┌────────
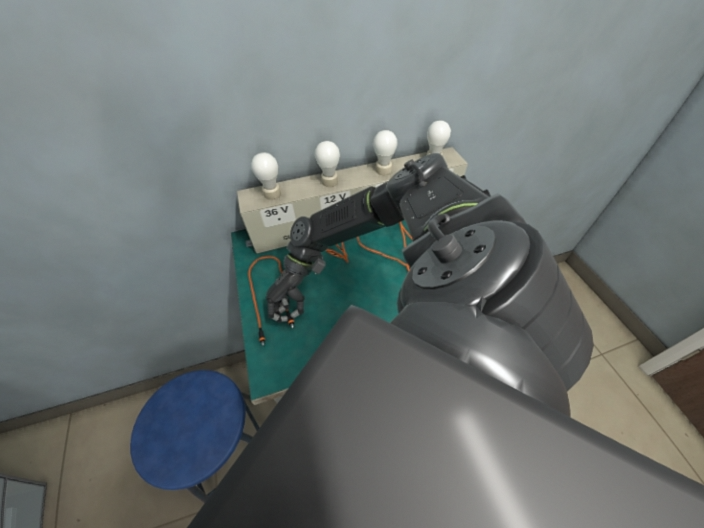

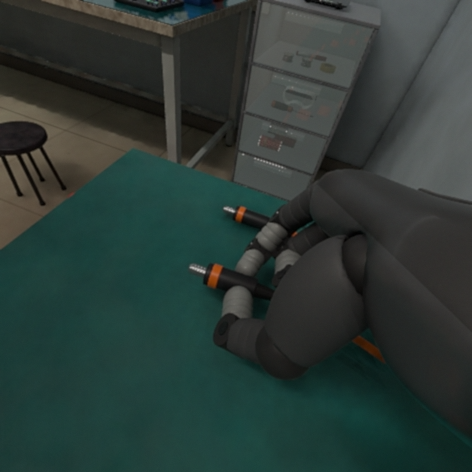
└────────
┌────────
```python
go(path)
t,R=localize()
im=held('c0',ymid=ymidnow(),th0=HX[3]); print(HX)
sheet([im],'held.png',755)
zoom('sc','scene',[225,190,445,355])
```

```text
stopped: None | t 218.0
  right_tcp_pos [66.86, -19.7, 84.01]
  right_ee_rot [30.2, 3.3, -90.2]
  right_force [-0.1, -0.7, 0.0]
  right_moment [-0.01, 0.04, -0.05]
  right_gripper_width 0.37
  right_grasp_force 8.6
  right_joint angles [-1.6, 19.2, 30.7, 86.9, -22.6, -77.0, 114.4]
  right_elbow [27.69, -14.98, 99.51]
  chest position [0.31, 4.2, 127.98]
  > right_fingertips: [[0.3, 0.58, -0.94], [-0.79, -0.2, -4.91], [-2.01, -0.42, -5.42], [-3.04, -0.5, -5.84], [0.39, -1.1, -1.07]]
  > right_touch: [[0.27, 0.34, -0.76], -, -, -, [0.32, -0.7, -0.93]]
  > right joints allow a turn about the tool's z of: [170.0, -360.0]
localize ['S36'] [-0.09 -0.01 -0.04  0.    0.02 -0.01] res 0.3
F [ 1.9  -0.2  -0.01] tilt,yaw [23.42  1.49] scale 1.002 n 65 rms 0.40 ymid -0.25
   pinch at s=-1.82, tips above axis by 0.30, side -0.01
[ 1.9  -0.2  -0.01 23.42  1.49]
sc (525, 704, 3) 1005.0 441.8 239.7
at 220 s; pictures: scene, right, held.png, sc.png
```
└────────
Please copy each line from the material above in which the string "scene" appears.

zoom('sc','scene',[225,190,445,355])
at 220 s; pictures: scene, right, held.png, sc.png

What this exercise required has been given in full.